George Beckwith Bradley (February 5, 1825 – January 9, 1916) was an American lawyer and politician from New York.

==Life==
He was born on February 5, 1825, in Greene, Chenango County, New York, the son of Orlo Fuller Bradley (1799–1845) and Julia (Carter) Bradley (1804–1891). He attended the common schools. Then he studied law, was admitted to the bar, and commenced practice in Woodhull, Steuben County, New York. On July 11, 1850, he married Hannah Eliza Lattimer (born 1826).

He was a member of the Constitutional Commission of 1872–1873.

He was a member of the New York State Senate (27th D.) from 1874 to 1877, sitting in the 97th, 98th, 99th and 100th New York State Legislatures.

At the New York state election, 1878, he ran on the Democratic ticket for Judge of the New York Court of Appeals but was defeated by Republican George F. Danforth.

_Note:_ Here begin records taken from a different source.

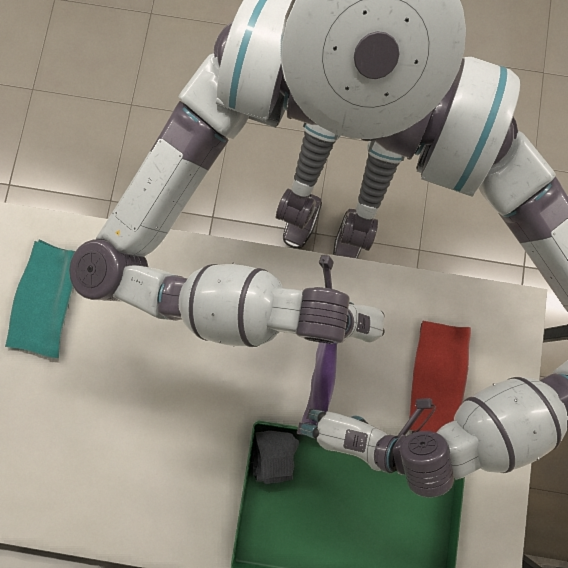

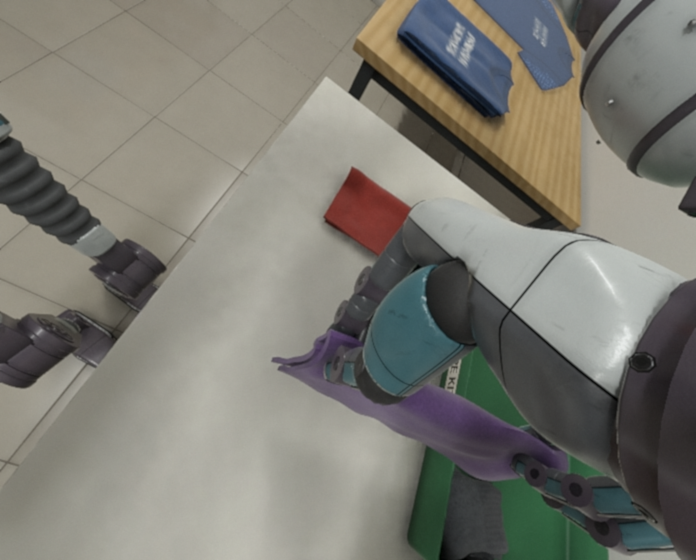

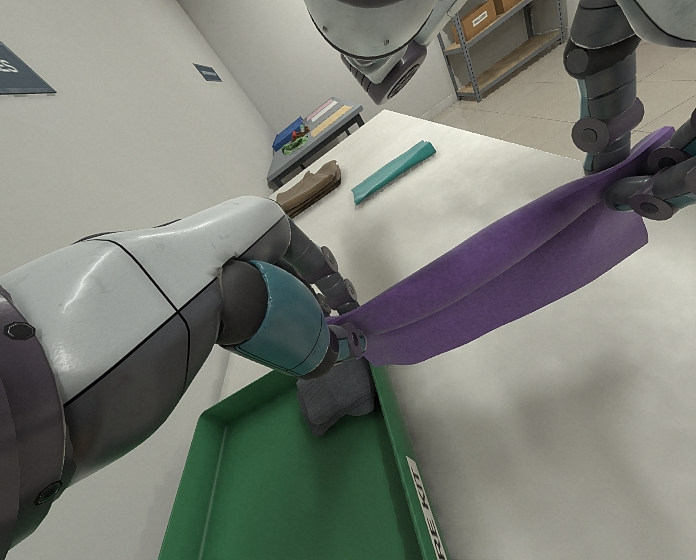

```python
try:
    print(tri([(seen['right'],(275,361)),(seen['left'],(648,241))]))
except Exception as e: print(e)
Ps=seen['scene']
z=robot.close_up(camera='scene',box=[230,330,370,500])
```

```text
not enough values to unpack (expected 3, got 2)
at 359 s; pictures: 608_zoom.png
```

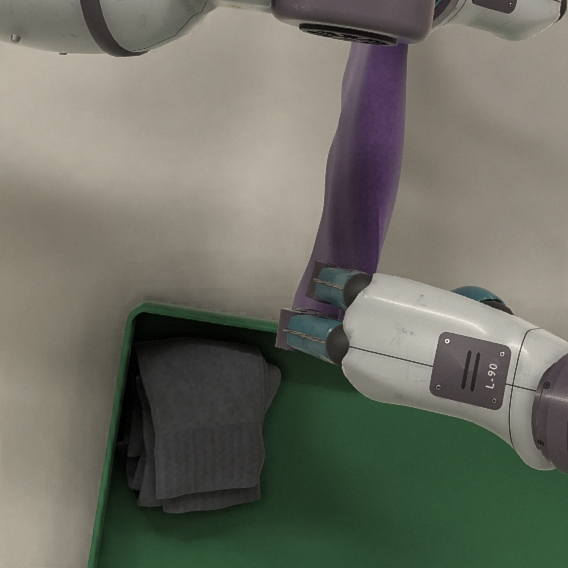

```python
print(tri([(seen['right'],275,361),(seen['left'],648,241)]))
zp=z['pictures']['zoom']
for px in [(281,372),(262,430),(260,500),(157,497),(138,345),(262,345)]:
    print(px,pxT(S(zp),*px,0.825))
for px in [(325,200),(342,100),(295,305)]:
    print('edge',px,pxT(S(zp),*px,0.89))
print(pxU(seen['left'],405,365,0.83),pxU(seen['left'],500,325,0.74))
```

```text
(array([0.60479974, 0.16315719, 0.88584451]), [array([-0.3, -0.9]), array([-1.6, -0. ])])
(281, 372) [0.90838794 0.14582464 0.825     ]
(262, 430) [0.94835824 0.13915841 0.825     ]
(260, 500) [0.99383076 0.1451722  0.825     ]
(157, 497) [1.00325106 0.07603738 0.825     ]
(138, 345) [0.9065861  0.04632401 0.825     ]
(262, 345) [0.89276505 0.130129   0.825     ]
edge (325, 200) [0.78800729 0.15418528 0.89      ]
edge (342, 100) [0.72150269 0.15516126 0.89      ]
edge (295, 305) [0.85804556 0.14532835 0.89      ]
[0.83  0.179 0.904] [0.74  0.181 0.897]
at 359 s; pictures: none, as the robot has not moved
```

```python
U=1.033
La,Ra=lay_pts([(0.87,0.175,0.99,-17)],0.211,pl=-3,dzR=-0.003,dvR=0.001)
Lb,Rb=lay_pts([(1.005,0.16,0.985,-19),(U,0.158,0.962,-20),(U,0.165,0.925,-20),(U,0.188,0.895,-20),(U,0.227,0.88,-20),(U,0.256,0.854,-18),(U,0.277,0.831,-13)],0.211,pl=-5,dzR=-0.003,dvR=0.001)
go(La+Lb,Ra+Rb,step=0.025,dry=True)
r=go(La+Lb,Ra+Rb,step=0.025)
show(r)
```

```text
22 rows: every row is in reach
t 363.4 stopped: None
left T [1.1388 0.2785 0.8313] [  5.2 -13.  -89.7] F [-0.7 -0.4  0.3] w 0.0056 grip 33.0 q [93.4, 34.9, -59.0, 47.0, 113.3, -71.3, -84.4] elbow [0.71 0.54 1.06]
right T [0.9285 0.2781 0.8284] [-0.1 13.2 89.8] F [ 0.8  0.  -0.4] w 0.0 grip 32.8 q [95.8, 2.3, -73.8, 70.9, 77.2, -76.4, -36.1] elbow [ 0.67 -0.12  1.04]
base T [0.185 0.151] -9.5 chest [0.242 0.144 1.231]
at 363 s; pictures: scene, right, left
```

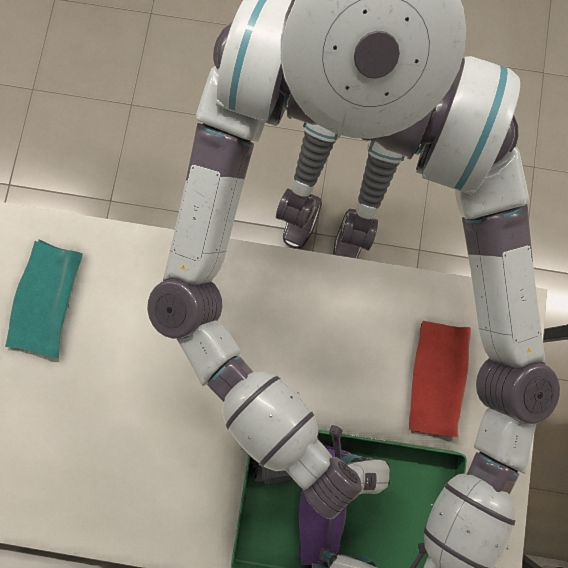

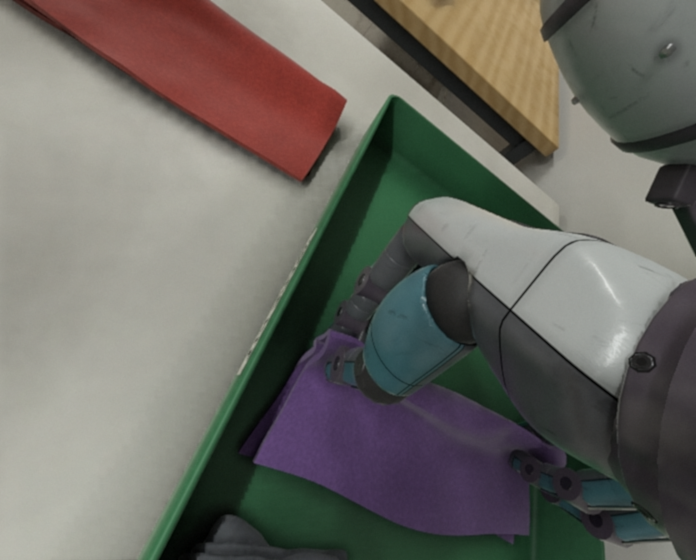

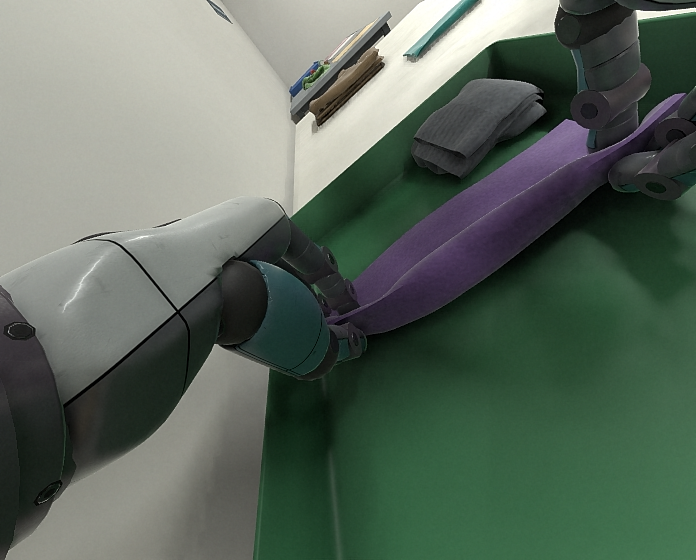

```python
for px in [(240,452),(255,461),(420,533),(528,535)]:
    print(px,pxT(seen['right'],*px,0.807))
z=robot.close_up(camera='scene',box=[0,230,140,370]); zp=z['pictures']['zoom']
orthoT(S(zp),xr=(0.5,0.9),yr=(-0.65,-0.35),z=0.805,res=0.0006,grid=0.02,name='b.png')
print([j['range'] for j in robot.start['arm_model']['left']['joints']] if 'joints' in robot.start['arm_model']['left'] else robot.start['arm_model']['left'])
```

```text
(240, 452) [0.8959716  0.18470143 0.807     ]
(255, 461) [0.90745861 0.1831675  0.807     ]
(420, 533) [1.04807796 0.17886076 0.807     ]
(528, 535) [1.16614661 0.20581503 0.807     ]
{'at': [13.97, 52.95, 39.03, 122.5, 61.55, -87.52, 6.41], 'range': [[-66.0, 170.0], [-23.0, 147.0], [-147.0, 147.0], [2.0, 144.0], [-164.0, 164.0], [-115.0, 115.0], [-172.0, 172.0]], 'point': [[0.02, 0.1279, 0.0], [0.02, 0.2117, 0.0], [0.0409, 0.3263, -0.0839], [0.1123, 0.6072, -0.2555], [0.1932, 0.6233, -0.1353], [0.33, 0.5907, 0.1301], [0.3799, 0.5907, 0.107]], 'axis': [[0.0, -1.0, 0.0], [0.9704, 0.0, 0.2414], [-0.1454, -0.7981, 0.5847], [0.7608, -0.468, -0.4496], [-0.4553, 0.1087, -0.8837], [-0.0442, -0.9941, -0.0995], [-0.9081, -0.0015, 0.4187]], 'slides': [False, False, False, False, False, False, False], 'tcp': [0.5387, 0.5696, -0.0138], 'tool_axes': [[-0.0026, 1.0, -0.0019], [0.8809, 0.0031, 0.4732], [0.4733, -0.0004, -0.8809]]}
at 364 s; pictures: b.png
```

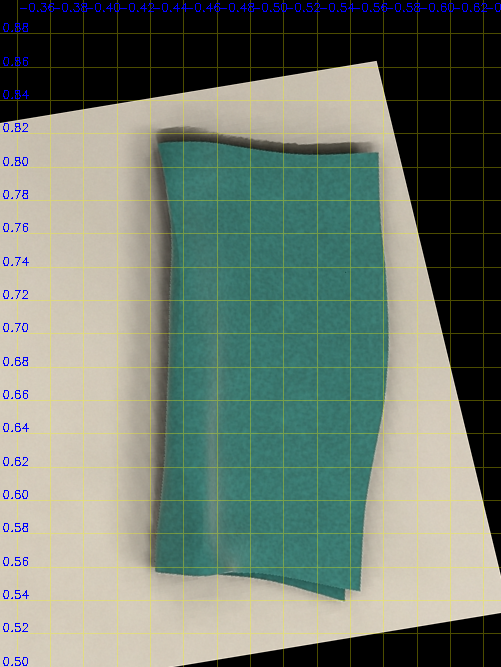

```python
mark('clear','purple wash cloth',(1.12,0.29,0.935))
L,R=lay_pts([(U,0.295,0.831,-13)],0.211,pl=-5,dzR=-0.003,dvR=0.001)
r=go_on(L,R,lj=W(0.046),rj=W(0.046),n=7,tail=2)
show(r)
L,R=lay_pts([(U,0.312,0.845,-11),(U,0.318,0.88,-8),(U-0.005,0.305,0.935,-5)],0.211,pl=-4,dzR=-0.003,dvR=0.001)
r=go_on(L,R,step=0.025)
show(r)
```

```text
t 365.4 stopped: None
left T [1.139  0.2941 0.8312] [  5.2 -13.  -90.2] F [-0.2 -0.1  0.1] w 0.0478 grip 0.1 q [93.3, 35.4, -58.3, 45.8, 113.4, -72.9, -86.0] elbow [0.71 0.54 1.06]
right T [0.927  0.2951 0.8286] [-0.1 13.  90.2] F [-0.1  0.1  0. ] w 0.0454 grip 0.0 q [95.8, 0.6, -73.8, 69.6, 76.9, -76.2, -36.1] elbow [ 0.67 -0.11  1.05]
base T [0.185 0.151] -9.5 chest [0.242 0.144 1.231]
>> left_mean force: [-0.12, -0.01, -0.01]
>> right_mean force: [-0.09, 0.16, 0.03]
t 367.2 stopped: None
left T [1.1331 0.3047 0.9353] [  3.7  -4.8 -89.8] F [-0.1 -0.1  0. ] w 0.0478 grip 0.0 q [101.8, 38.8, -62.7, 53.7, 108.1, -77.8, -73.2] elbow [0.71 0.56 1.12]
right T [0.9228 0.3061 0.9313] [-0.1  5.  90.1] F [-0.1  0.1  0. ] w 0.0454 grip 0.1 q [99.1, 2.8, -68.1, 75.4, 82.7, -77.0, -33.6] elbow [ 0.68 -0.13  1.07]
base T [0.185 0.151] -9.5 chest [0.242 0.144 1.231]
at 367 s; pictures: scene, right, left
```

He was a justice of the New York Supreme Court (7th D.) from 1884 to 1895, and sat on the General Term (now the Appellate Division) from October 16, 1893, until the end of 1895, when he retired upon reaching the constitutional age limit. On February 21, 1896, Bradley was designated by Gov. Levi P. Morton to hold extraordinary special terms of the Supreme Court in Corning for the remainder of the year, to dispose of backlogged business. On September 30, 1896, Bradley was appointed again to the Appellate Division, to fill the vacancy caused by the death of Calvin E. Pratt.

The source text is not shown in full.